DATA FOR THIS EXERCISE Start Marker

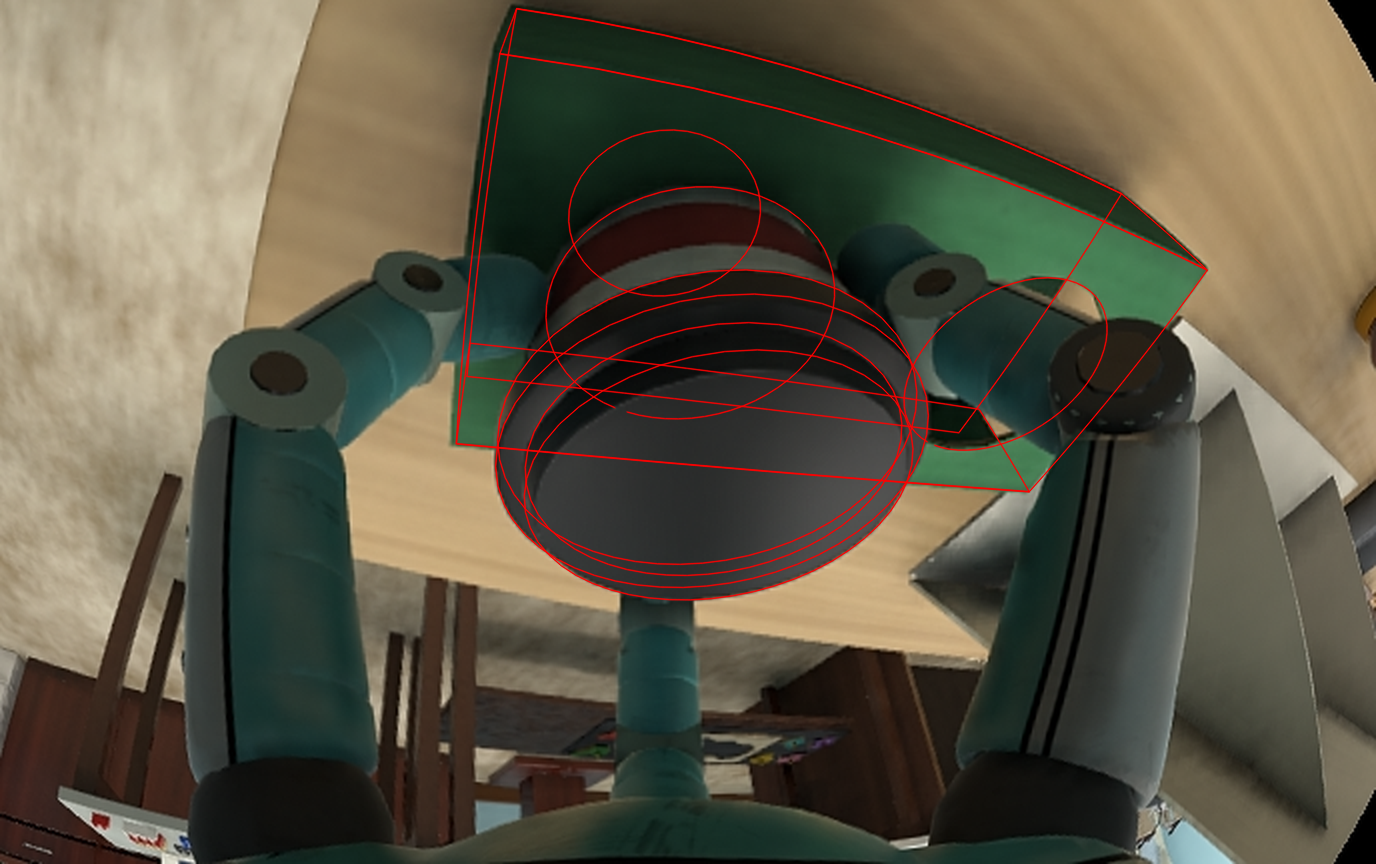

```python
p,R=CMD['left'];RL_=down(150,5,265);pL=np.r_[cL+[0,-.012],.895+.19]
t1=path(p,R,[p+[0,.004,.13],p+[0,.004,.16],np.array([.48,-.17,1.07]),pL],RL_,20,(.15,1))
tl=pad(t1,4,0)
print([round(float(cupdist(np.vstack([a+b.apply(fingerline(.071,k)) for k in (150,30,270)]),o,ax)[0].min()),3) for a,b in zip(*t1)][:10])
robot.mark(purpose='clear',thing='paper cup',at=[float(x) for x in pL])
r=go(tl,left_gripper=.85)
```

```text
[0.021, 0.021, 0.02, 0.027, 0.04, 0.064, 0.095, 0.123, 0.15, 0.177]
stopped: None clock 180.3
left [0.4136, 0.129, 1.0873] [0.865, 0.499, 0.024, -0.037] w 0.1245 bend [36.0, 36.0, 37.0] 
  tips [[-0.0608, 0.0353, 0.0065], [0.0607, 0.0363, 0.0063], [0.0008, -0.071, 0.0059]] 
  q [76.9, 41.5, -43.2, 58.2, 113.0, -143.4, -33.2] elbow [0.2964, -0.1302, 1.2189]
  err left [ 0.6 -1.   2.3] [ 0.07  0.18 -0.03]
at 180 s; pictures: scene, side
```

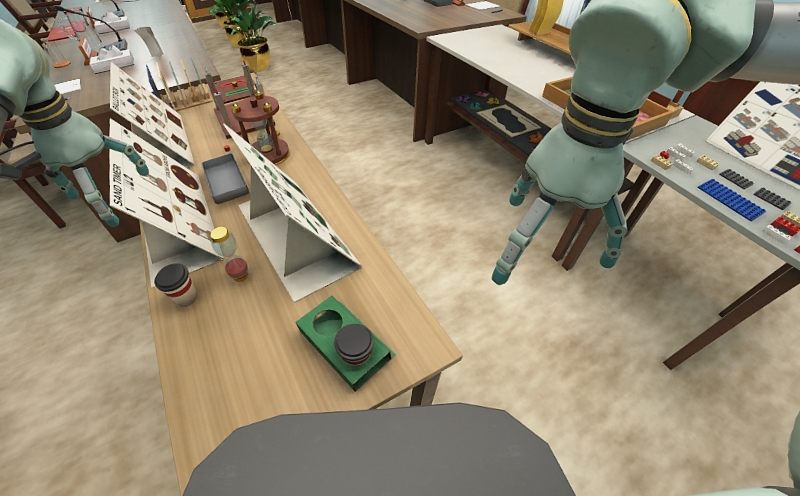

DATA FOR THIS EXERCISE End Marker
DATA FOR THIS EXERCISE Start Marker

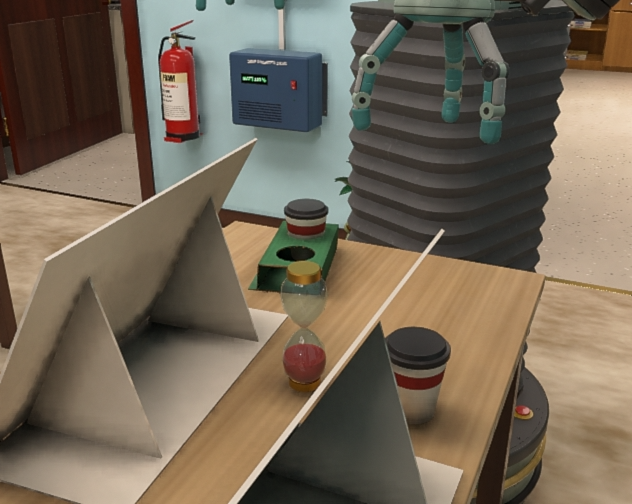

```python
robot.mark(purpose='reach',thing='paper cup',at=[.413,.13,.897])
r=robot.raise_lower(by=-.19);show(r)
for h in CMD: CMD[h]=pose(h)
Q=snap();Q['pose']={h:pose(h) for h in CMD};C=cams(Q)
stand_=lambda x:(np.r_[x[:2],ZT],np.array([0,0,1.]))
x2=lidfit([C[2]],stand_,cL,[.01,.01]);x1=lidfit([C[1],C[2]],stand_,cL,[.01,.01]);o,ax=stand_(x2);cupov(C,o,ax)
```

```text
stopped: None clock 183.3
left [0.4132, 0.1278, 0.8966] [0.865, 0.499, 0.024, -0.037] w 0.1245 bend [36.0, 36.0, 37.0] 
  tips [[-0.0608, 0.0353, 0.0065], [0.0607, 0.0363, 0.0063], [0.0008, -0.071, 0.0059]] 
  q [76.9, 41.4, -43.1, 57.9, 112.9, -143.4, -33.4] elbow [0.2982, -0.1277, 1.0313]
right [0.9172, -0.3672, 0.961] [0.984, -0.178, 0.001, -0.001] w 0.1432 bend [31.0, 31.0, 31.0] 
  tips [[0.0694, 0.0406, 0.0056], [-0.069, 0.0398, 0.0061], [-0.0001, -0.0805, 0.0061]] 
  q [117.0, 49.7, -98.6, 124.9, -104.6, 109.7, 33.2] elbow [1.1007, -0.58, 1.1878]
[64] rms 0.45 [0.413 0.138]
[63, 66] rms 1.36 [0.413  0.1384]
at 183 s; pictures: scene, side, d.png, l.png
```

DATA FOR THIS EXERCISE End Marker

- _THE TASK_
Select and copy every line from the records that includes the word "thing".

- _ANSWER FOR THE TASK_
robot.mark(purpose='clear',thing='paper cup',at=[float(x) for x in pL])
robot.mark(purpose='reach',thing='paper cup',at=[.413,.13,.897])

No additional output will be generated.